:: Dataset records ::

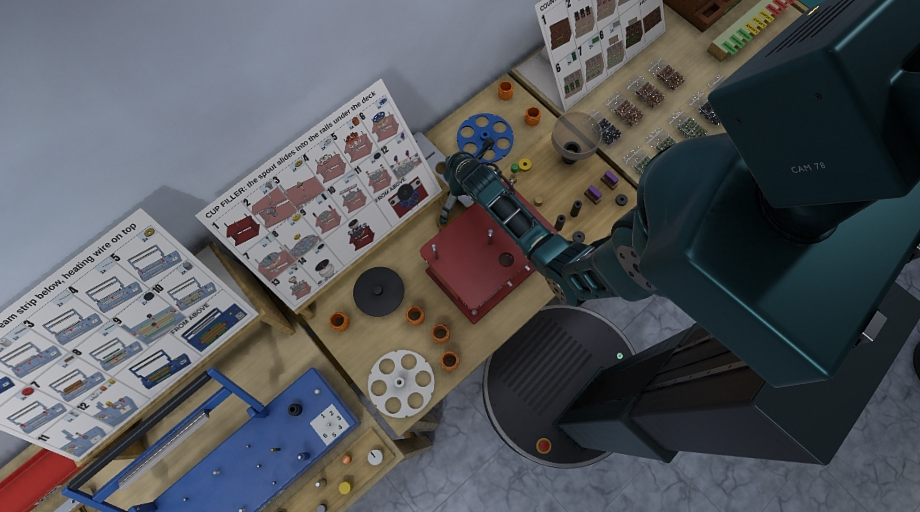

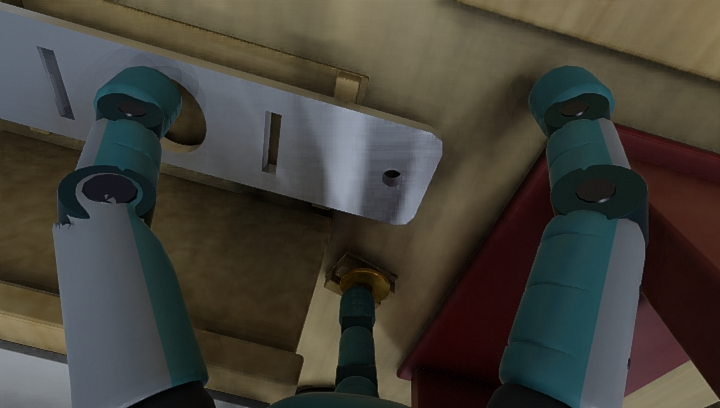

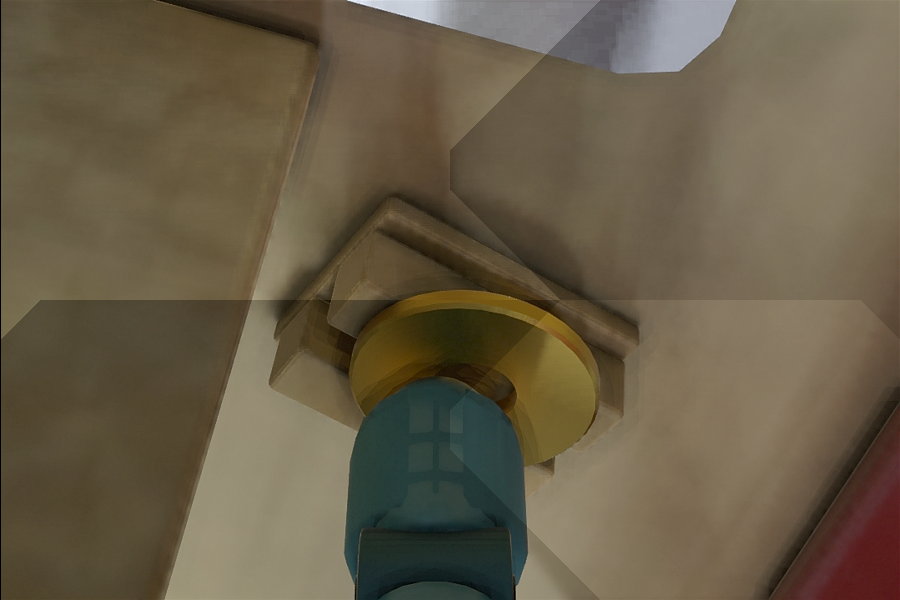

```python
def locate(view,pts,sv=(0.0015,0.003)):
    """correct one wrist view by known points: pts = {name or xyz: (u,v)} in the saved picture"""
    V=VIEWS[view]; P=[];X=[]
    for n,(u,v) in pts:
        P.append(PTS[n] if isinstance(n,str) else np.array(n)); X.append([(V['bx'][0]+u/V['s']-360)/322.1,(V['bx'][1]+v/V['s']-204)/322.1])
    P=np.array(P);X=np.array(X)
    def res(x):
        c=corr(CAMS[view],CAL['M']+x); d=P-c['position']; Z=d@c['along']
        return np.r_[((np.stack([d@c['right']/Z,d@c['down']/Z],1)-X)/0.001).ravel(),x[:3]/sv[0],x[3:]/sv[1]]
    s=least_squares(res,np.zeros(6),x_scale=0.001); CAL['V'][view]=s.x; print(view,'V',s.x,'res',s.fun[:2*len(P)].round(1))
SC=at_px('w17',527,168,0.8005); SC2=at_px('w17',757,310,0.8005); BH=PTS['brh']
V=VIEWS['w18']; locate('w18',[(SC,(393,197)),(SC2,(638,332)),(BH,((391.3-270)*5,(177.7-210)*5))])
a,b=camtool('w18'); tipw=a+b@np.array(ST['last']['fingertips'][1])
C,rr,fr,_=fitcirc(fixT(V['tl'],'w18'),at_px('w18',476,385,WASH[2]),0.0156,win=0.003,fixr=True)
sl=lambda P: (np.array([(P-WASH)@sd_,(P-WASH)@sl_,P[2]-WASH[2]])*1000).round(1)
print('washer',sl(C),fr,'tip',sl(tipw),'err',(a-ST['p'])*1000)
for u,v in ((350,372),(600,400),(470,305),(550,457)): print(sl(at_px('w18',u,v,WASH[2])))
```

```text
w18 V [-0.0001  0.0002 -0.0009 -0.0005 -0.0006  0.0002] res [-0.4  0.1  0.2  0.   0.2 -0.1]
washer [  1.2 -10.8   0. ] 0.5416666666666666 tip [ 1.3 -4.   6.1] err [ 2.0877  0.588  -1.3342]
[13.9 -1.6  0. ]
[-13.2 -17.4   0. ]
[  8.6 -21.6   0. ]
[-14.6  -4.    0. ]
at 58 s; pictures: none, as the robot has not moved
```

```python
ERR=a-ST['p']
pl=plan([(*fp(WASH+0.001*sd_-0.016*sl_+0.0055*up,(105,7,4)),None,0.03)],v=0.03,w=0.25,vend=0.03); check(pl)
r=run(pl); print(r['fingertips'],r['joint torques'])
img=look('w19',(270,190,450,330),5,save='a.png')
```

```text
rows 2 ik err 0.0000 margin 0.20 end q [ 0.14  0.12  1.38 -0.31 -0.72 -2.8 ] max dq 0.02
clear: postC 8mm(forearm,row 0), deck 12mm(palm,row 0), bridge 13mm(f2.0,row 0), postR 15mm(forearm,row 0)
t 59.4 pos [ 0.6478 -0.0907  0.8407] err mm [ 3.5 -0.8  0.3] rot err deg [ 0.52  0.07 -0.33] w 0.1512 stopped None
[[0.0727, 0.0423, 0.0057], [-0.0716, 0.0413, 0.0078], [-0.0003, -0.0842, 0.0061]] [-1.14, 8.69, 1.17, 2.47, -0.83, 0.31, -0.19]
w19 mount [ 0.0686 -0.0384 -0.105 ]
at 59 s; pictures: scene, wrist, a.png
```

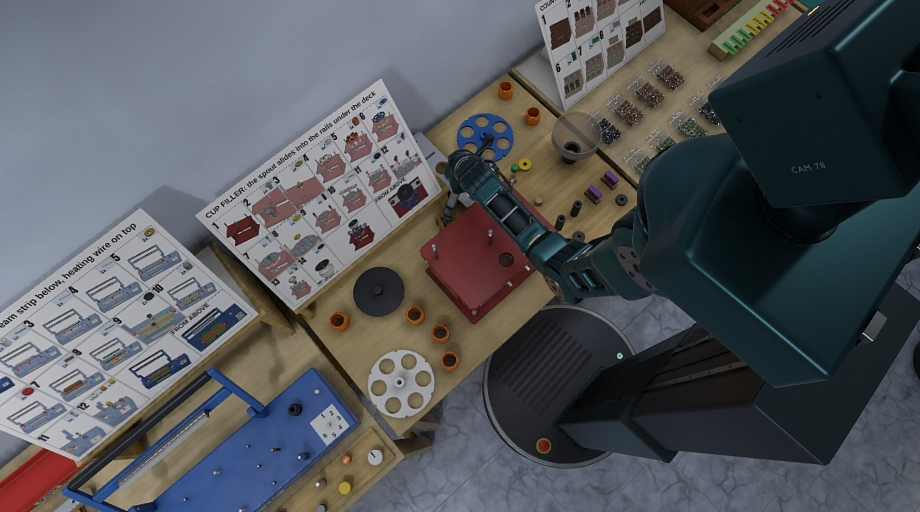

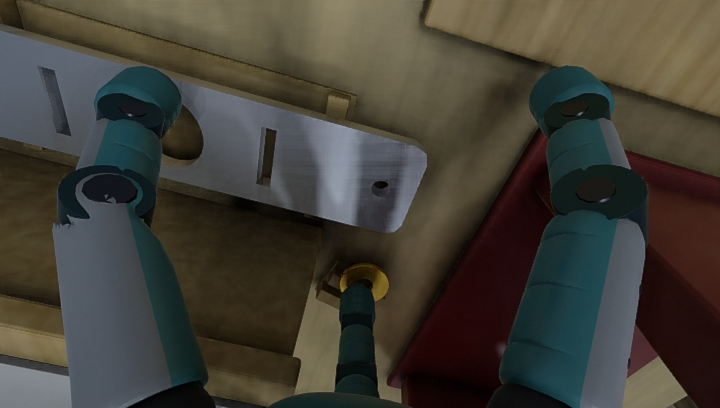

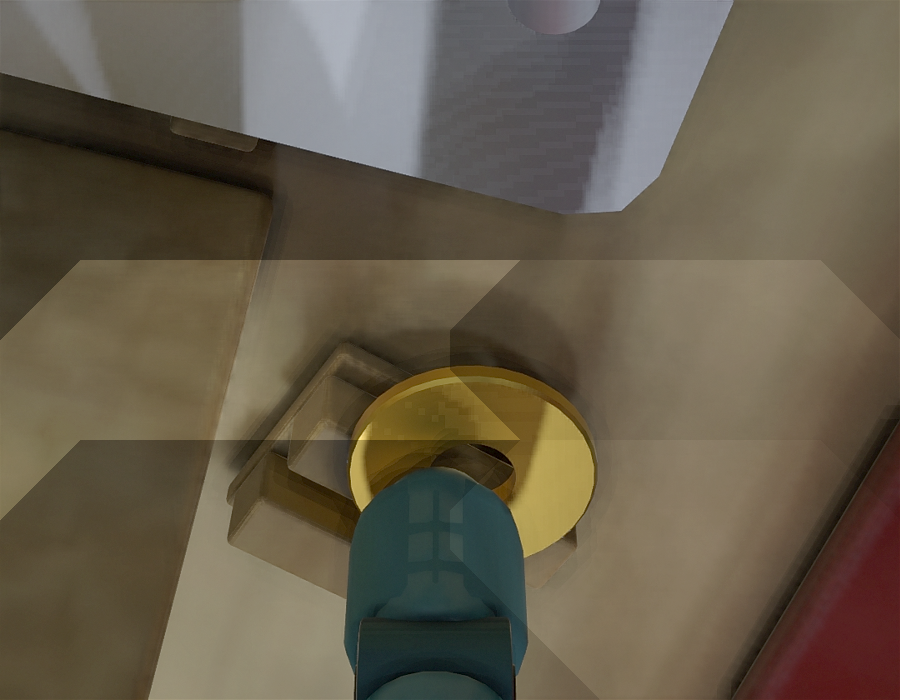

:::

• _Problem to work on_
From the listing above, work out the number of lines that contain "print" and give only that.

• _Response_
4